Smith points out in the Post article an additional disquieting, seldom-acknowledged fact: Denmark, once known for its Lutheran piety, now has legalized bestiality in Copenhagen’s “bestiality brothels” (which have been known to advertise their services in newspapers), and it is estimated that at least five percent of all Danish men have had carnal commerce with animals.

This is disconcerting but hardly surprising for those familiar with 20th-century Scandinavian culture. Scandinavian countries were among the first to introduce compulsory sex education and to legitimize the promiscuity that has since engulfed all of the former Christian countries of the West. This is democratic socialism’s dirty little secret: It is not only a system of economic mismanagement, but also a vehicle for radical cultural subversion (often known as “cultural Marxism”), under which heading the destruction of traditional sexual mores figures prominently. Abortion, promiscuity, homosexuality, and even baser perversions all find legitimacy in the democratic socialist program.

Beyond Denmark, other Nordic countries have their share of socioeconomic ills. Finland has staggeringly high rates of alcoholism and suicide (50 percent higher than the United States), and its murder rate leads Western Europe. Tiny Iceland, once touted as an economic miracle, turned out to have the mother of all housing bubbles. Sweden’s tax rates are second only to Denmark’s, and her economy is in terminal decline. Sweden is also experiencing an unprecedented crime wave associated with immigrants from the Middle East.

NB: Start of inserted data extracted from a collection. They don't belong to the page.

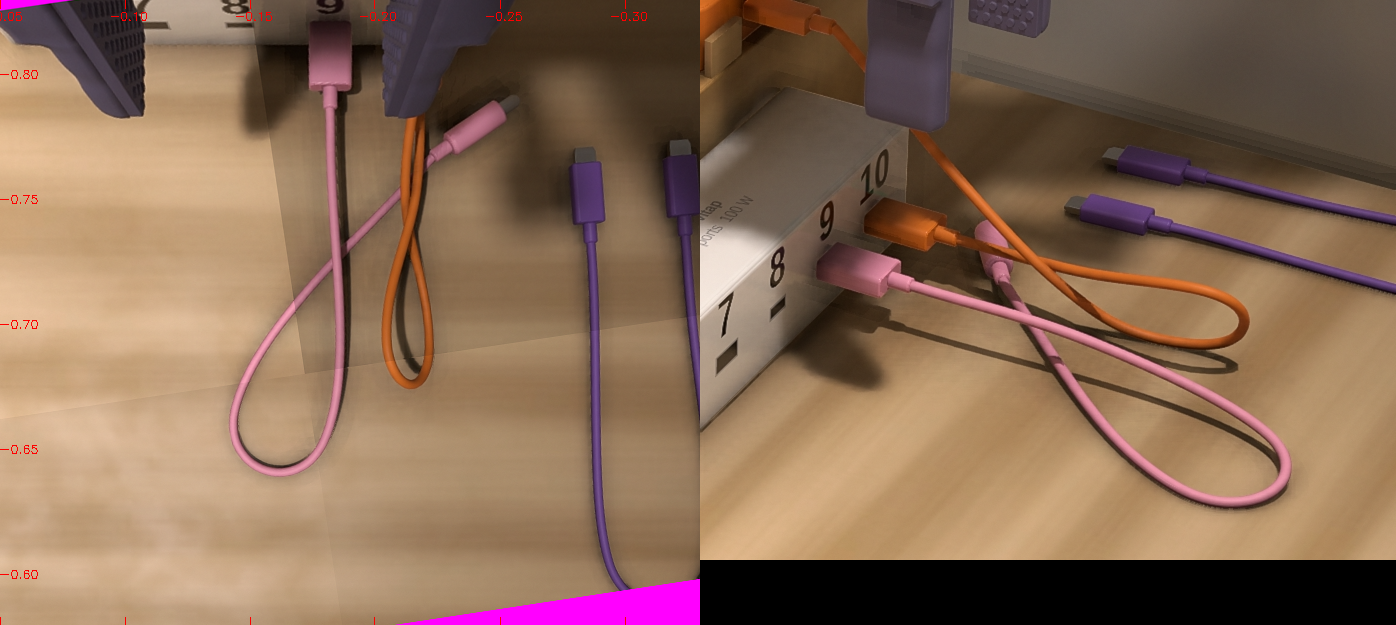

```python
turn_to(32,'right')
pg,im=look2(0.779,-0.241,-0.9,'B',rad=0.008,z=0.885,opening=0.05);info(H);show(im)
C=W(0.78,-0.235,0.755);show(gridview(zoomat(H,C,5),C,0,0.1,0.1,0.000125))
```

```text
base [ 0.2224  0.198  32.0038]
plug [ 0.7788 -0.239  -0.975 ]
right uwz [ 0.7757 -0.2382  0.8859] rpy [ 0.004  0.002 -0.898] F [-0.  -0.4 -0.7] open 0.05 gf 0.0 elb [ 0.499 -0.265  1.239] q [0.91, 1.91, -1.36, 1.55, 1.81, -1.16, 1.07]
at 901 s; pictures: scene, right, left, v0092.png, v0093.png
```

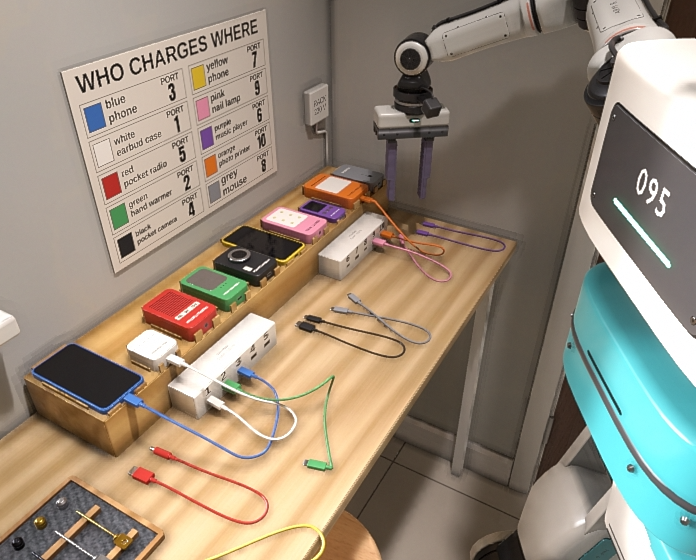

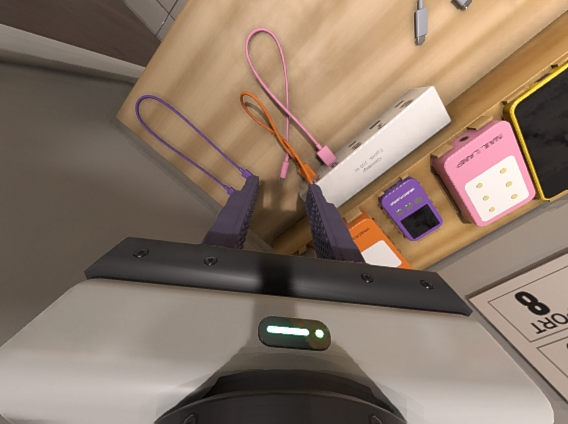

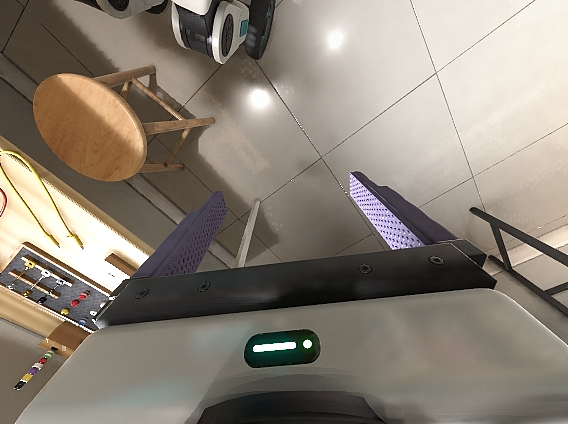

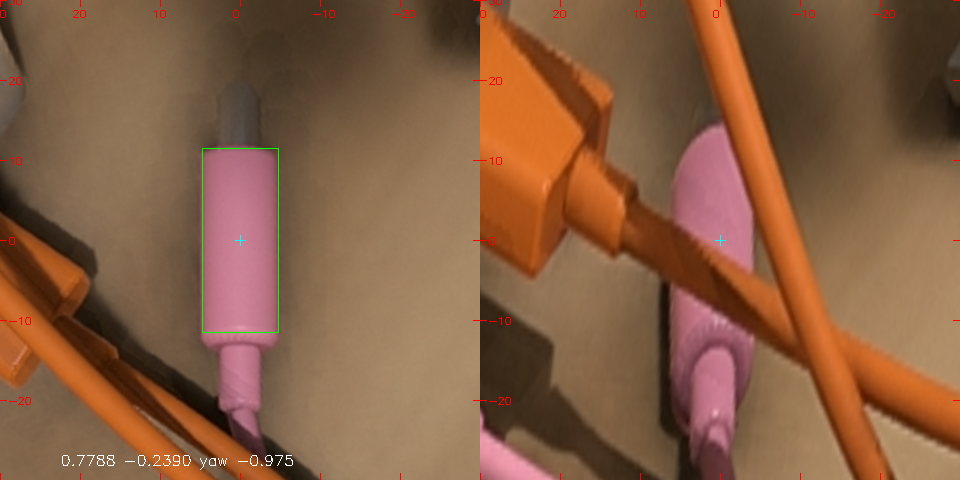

Only Norway appears to be on an even keel — but Norway, like the Gulf Arab states, Brunei, and Venezuela, is the beneficiary of huge oil reserves, which keep money flowing into government coffers.

Booth’s chief indictment of Nordic society is that the cultures are cultures of blandness and mediocrity. People do not live in poverty — but neither do they excel, in large measure because the Danes, Swedes, Finns, and Norwegians look askance at non-conformists, outsiders, and risk-takers.

That socialism is viable at all is a testament to the ethnic homogeneity of the Nordic countries and to the high cultural tolerance for uniformity and mediocrity. Even so, Booth’s descriptions of sullen clerks, poor-quality groceries, and inefficient public services are reminiscent of the old Soviet Union and Eastern Bloc countries.

In short, the Danes and Swedes are welcome to their socialism, but it would be disastrous for America to try to follow their example.